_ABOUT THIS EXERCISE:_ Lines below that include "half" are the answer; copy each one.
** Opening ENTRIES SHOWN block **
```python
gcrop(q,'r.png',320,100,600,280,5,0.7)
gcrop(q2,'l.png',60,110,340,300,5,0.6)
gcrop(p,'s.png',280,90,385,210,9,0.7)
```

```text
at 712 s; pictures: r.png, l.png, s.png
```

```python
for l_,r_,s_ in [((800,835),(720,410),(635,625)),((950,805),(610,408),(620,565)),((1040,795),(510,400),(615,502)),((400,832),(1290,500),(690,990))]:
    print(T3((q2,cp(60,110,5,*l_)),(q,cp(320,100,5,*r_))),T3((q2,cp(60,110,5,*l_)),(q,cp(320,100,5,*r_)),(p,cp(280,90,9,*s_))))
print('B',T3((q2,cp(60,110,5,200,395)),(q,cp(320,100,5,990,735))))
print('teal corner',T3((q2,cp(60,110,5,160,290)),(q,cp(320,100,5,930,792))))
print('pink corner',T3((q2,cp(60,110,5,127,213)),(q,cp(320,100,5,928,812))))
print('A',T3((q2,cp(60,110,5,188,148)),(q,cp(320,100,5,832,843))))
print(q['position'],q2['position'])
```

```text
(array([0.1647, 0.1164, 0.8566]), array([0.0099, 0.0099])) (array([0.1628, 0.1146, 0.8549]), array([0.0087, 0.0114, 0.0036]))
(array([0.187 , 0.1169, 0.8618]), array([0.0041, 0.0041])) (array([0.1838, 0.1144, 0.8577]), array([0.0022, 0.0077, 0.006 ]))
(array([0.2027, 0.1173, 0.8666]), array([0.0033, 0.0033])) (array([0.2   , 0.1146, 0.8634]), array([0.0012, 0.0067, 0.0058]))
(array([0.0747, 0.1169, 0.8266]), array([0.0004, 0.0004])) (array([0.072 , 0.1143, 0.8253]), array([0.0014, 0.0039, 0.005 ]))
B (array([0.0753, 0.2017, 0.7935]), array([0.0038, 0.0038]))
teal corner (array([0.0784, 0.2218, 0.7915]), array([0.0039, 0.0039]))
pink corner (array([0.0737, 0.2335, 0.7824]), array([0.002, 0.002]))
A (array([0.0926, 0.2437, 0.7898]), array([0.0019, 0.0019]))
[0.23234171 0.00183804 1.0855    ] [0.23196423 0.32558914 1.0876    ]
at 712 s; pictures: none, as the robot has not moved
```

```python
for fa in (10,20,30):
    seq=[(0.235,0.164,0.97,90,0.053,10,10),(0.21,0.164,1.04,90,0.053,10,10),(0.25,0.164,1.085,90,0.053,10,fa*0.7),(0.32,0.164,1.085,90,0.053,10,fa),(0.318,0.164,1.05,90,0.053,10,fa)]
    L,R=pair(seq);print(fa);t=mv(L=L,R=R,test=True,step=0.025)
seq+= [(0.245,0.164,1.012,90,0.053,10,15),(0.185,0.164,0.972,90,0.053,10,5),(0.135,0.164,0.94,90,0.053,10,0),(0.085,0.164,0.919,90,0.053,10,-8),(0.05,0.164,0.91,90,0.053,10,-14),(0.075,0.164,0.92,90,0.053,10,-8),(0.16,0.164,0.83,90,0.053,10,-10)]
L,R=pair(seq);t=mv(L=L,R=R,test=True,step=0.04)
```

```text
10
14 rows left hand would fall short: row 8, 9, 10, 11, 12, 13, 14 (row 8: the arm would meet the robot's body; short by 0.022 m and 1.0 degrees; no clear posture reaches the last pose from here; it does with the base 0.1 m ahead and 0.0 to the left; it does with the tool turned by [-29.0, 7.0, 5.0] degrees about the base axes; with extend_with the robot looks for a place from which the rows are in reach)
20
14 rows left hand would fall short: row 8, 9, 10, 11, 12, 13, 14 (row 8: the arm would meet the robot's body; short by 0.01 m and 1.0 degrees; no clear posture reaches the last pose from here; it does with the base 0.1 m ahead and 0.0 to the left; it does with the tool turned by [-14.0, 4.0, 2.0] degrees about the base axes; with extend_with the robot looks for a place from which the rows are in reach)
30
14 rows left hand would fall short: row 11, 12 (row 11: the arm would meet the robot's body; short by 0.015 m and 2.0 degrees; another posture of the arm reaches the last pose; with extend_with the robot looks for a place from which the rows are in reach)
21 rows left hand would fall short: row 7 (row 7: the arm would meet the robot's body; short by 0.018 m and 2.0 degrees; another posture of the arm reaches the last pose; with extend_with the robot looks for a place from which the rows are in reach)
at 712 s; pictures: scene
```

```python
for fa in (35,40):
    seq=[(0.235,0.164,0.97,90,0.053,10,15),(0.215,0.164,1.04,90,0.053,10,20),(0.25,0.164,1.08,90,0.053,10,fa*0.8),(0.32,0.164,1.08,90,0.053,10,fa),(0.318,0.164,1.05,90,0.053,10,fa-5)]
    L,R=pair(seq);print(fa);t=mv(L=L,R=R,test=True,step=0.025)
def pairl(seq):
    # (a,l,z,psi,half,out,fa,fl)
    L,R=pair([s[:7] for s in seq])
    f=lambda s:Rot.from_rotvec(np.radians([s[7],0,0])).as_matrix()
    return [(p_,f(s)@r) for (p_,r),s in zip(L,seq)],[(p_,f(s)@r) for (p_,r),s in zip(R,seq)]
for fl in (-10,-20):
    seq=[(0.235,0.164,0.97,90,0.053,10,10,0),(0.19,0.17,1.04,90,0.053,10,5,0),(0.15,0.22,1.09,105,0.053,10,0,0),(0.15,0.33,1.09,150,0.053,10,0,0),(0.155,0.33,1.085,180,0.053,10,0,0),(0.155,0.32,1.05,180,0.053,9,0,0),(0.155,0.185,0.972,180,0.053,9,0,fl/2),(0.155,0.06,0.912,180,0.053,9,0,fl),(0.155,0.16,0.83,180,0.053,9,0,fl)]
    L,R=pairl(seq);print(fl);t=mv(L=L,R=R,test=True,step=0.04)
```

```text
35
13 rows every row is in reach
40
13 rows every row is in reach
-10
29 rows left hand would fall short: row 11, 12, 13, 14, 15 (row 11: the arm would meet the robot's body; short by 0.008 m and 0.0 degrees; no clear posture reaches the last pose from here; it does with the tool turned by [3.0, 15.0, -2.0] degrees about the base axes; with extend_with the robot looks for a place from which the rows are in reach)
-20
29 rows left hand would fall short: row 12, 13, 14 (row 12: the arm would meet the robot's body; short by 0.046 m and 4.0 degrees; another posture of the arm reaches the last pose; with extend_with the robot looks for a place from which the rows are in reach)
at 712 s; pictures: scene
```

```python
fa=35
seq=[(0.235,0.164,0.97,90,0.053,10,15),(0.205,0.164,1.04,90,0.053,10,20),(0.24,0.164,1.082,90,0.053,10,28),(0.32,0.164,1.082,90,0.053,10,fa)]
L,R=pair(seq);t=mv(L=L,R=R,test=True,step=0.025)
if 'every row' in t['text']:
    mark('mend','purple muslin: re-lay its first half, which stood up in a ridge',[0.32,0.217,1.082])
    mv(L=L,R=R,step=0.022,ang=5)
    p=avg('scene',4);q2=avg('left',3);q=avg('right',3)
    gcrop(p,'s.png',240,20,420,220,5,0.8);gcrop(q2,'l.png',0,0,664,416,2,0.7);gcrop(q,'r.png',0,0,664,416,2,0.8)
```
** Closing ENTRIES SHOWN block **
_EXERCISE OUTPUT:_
    # (a,l,z,psi,half,out,fa,fl)
    mark('mend','purple muslin: re-lay its first half, which stood up in a ridge',[0.32,0.217,1.082])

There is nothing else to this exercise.